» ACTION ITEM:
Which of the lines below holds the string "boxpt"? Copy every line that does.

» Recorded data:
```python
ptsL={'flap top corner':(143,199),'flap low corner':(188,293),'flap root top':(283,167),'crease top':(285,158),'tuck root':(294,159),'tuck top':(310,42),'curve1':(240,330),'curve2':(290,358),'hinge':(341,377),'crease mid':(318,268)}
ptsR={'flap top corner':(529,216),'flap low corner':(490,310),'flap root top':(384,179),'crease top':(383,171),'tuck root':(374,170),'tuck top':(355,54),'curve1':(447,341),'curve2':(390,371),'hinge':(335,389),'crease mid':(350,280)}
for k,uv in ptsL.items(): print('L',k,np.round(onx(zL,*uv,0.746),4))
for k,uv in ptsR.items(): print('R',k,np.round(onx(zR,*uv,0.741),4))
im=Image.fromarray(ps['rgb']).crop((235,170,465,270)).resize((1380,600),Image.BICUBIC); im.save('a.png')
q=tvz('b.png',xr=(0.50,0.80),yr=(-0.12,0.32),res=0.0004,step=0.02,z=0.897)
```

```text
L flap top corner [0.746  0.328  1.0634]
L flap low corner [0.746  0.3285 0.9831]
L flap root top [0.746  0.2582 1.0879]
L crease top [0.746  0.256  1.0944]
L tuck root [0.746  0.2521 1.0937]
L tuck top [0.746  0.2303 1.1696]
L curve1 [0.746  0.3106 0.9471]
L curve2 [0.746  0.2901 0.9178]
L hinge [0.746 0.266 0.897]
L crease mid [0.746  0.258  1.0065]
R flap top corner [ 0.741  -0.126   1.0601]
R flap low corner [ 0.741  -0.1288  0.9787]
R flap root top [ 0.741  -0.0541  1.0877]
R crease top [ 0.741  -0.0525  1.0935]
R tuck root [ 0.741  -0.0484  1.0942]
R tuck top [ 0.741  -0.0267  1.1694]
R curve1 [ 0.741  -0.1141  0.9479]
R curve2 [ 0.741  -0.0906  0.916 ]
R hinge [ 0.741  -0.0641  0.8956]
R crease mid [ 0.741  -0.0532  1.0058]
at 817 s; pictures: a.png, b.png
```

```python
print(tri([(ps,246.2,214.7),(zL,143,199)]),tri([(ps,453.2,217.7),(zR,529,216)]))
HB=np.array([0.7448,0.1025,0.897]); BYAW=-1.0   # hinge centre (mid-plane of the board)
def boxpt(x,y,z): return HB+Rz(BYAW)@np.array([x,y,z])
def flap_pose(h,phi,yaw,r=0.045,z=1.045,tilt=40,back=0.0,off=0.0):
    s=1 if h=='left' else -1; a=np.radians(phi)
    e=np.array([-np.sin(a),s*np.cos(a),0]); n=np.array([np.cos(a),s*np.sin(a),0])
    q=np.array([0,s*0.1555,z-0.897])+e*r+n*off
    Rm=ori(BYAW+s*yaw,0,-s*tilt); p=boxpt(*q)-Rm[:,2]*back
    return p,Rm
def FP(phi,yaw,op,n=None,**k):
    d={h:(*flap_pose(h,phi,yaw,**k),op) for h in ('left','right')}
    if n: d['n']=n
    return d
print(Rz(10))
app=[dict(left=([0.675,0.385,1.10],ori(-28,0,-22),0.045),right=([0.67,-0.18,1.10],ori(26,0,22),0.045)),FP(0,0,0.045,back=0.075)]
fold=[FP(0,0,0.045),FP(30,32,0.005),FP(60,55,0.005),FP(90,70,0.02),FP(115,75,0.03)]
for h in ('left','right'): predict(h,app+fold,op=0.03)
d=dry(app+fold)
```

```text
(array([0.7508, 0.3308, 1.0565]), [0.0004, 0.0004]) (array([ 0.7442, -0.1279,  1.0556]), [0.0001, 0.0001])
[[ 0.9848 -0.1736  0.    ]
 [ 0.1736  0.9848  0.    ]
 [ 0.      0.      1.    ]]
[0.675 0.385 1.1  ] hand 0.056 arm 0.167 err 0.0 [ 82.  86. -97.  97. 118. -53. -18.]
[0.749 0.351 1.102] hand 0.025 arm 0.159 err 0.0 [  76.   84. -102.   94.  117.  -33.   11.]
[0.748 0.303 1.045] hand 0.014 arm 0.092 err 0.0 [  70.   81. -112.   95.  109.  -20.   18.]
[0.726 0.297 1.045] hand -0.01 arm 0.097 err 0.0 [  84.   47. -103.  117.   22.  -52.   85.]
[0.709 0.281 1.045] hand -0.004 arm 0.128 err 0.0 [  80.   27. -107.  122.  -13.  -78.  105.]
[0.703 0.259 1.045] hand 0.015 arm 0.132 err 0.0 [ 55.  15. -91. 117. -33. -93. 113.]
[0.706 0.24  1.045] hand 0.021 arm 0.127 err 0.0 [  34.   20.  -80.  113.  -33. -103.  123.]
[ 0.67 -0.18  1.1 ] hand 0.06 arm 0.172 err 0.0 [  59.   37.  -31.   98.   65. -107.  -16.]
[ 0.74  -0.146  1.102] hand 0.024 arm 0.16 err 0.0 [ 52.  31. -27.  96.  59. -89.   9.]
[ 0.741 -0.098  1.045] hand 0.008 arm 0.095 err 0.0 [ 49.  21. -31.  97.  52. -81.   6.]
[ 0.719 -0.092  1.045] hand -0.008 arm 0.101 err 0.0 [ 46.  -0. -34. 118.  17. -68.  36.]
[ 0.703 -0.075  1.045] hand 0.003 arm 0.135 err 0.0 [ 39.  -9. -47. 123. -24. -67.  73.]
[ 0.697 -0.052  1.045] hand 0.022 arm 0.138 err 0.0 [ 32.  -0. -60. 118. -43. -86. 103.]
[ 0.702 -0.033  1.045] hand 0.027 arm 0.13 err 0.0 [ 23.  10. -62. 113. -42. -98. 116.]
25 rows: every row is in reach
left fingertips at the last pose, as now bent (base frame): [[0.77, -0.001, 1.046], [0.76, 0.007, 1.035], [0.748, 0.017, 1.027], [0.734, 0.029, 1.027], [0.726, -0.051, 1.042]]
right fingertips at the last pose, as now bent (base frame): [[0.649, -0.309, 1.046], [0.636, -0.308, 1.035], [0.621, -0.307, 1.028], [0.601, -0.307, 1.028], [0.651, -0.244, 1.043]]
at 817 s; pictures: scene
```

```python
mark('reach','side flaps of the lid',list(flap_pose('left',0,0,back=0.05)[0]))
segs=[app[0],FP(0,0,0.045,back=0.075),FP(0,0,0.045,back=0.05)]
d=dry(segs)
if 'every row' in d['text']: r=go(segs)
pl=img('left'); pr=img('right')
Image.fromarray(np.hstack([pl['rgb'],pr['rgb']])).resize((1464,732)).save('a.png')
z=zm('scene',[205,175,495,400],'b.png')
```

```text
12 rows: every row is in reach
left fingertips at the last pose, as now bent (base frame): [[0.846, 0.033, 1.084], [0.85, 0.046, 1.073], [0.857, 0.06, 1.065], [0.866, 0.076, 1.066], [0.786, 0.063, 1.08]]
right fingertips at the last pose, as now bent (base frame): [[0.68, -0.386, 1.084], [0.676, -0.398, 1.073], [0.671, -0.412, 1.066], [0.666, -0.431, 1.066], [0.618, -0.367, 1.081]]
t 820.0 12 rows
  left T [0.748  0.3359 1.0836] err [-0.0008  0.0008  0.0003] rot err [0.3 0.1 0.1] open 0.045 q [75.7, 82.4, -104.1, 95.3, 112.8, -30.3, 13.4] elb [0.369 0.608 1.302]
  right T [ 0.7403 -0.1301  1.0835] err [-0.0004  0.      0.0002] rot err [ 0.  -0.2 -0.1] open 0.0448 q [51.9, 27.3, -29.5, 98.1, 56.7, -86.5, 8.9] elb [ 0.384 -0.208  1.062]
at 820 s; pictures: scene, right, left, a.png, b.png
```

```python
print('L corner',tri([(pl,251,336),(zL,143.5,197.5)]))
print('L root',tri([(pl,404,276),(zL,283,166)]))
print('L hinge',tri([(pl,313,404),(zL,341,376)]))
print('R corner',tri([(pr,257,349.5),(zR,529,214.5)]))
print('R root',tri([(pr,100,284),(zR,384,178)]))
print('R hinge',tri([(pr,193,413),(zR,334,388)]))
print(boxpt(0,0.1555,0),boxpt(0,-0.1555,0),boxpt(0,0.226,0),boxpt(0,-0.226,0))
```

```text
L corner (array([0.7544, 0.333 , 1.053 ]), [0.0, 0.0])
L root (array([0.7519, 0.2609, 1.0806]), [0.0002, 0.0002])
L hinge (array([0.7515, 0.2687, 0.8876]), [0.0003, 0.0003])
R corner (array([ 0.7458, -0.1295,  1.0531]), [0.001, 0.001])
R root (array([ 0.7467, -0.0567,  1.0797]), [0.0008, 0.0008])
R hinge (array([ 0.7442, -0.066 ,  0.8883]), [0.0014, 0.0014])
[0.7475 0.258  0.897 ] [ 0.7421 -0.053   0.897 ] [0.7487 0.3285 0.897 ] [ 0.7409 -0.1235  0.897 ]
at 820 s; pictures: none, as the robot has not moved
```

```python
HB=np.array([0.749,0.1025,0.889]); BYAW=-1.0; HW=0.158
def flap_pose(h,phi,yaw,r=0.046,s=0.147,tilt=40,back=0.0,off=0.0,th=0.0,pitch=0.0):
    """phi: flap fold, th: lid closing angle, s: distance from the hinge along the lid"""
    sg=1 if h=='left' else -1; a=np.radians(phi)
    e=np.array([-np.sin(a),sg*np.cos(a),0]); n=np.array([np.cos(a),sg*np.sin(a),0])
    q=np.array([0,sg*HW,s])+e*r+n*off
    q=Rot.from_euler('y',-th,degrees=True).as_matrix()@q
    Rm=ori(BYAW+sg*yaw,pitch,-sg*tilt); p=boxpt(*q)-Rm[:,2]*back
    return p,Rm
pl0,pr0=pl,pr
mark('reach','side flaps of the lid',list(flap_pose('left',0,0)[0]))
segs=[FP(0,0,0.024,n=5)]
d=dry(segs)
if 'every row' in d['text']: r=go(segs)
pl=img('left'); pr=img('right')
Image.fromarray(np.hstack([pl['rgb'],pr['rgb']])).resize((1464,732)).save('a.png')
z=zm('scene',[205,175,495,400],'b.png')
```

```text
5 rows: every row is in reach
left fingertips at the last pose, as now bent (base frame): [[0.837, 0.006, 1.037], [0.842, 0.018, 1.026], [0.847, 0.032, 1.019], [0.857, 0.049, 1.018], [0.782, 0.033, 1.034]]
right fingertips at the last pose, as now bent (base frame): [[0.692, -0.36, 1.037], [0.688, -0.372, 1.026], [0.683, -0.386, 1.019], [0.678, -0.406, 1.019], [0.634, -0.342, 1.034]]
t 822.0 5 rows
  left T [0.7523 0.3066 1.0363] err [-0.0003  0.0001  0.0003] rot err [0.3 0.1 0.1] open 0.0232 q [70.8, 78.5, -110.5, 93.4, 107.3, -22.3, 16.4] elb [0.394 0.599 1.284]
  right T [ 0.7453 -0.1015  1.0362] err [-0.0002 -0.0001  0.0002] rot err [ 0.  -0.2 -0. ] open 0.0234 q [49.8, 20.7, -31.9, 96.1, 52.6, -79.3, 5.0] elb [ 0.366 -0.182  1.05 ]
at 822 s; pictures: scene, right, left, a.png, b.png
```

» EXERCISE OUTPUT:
def boxpt(x,y,z): return HB+Rz(BYAW)@np.array([x,y,z])
    Rm=ori(BYAW+s*yaw,0,-s*tilt); p=boxpt(*q)-Rm[:,2]*back
print(boxpt(0,0.1555,0),boxpt(0,-0.1555,0),boxpt(0,0.226,0),boxpt(0,-0.226,0))
    Rm=ori(BYAW+sg*yaw,pitch,-sg*tilt); p=boxpt(*q)-Rm[:,2]*back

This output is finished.